Лешка и Кораблев переглянулись.

— Может, мы уже поедем наконец? — недовольно спросил Кораблев. — Или вы так и будете проводить в аэропорту производственное совещание?

— Хорошо, — пожала я плечами. — Может, ко мне заедем? Чая попьем, заодно ты, Горчаков, мне все гадости расскажешь.

— Вот, конечно, только чаем кишки полоскать, — забурчал Кораблев, открывая машину. — Обеда у вас, естественно, нету?

— Леня, побойся Бога. Я только что прилетела после недельного отсутствия, откуда обед?

— У хорошей хозяйки обед всегда есть, — возразил Кораблев, но как-то вяло, лишь бы что-то сказать.

— Между прочим, Машка, пока мы тебя ждали, они два раза ели в буфете, — наябедничала Зоя. — Съели четыре антрекота и две котлеты по-киевски. И по пирожному…

Но тем не менее, когда мы доехали до моего дома, мужики нечеловеческими усилиями впихнули в себя сковородку жареной картошки и яичницу из десяти яиц, при этом Кораблев ворчал, что яйца несвежие, недельной давности, а у него гастрит. После чего начали рассказывать.

Дело по нападению на ювелирный магазин Лешка принял к своему производству. В первые дни ничего не вырисовывалось, и больше всего смахивало на дилетантский разбой. Оставшиеся после отправки в Англию гильзы эксперты проверили по пулегильзотеке, проверка ничего не дала. Поставили украденные из магазина украшения в картотеку похищенных вещей, разослали ориентировки.

Агентура молчала. И на третий день Горчакову, сидевшему в кабинете и лениво разбиравшему всякие вещички, извлеченные из карманов одежды убитого Асатуряна и из «бардачка» его машины, пришла в голову неординарная, прямо скажем, мысль.

Он вытащил из кучи вещей таксофонную карту, подивился, зачем она человеку, в распоряжении которого было четыре мобильных телефона, но все же послал опера в телефонную компанию с запросом, звонил ли куда-нибудь покойный в последнюю неделю перед смертью. И на следующий день опер привез ему справку о звонках господина Асатуряна с помощью таксофонной карты.

Первый звонок имел место за два дня до прошедшей субботы, длился три минуты, потом было еще шесть звонков по тому же номеру, достаточно длительных, а начиная с воскресенья господин Асатурян пять раз набирал тот же номер, но, судя по всему, разговора не происходило, а на карте эти разговоры отложились, поскольку там стоял определитель номера, а когда он включается, срабатывает соединение.

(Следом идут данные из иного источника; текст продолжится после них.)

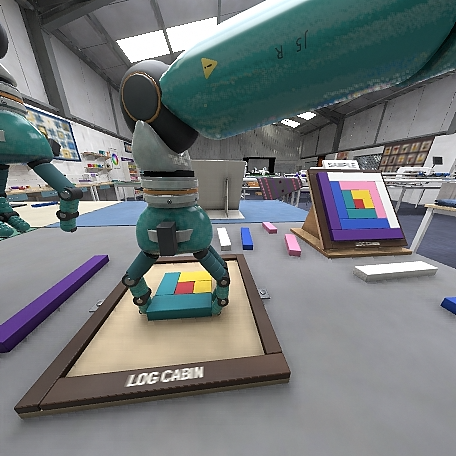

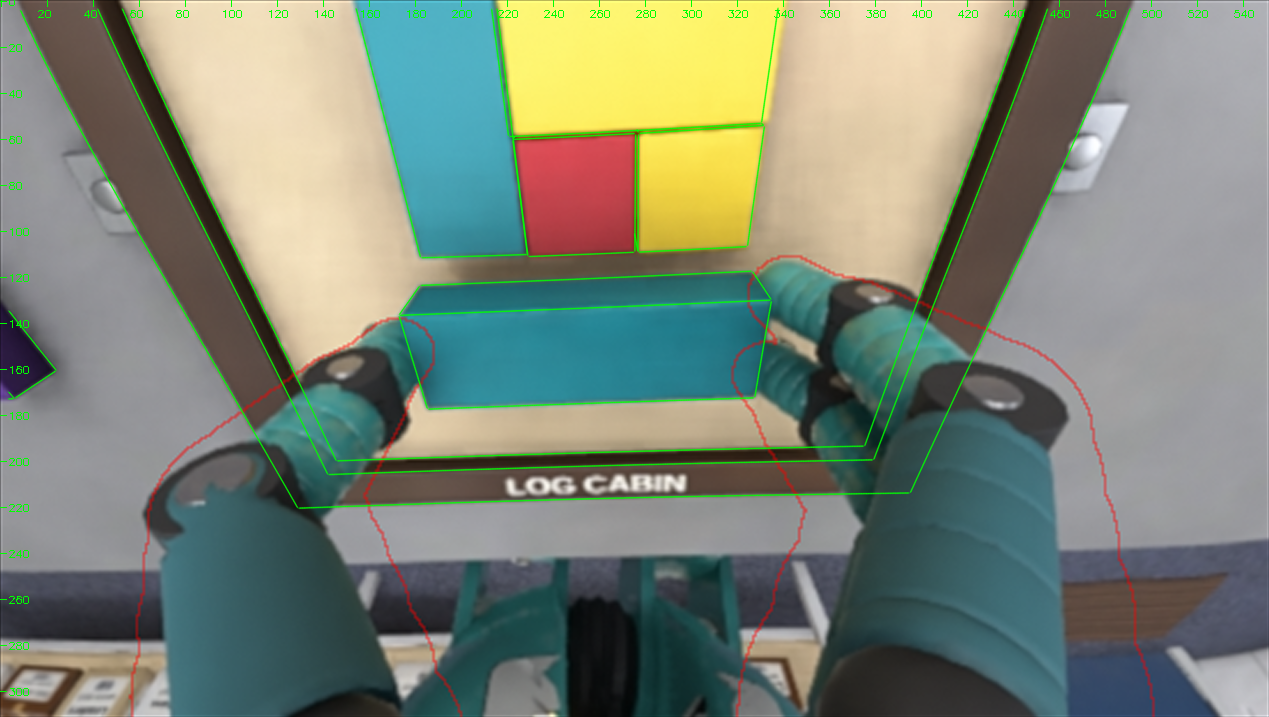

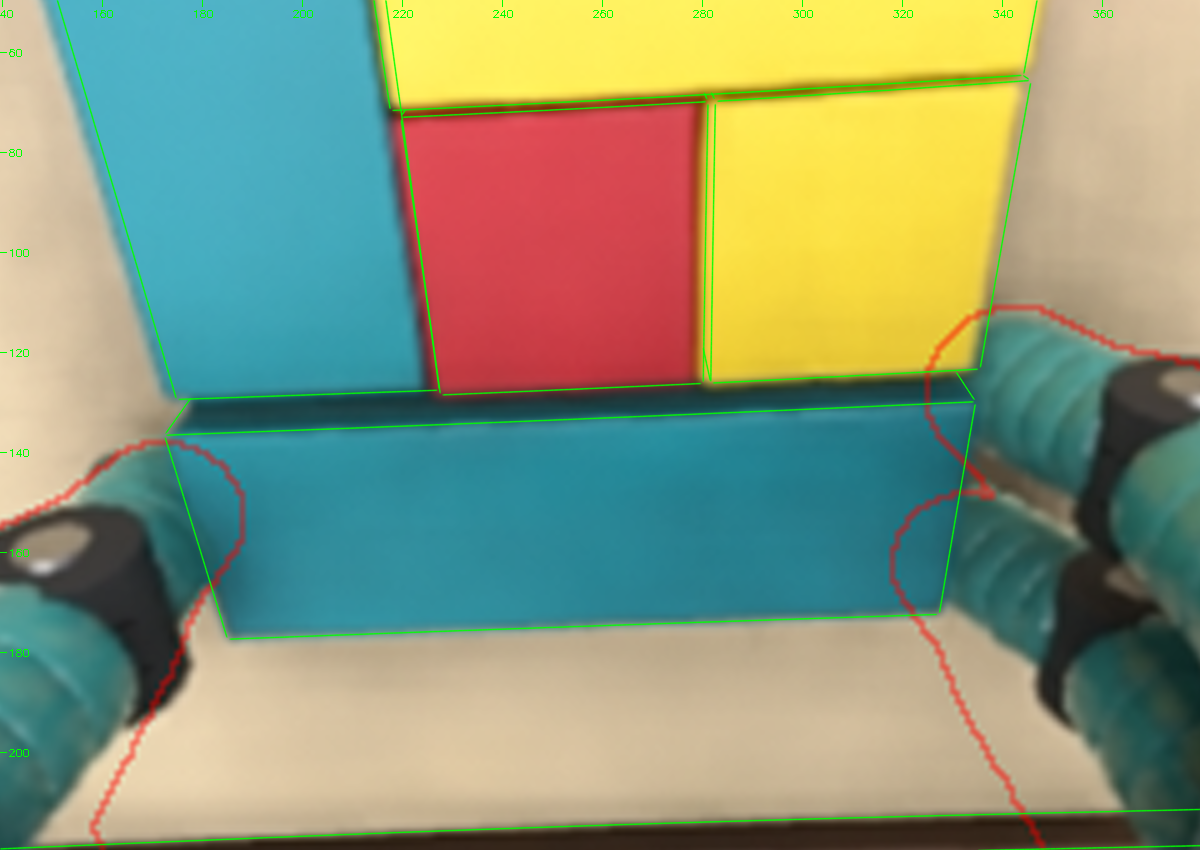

Лешка подумал, что разговора все-таки не происходило, потому что продолжительность всех этих звонков была практически одинакова и невелика. Я бы тоже, как и Лешка, решила, что пять звонков в одно и то же место за довольно короткий отрезок времени могут, скорее всего, означать, что Асатурян не разговаривал ни с кем, а просто настойчиво пытался дозвониться. Данных о том, что он страдал старческим маразмом или болезнью Альцгеймера, у нас не было; ну и с чего бы ему тогда по пять раз названивать по одному номеру? Естественно, опера нашего убойного отдела тут же установили адрес, куда звонил Осетрина, и рванули туда. А там…

— А там, Машка, съемная хата. И хозяин, который сообщил, что неделю назад в его квартире сняли комнату двое молодых мужиков, баб не водили, водку не пьянствовали, уходили на весь день, возвращались поздно, трезвые, говорили мало. Сам он в квартире постоянно не жил, эти подробности ему соседи докладывали. Хозяина я допросил, соседей тоже, комнату осмотрел сам. И нашел там газетку, на которой, по всей вероятности, что-то записывали. Вернее, не так: писали на бумаге, подложив газетку. И отдал я эту газетку — просто от безысходности — криминалистам нашим.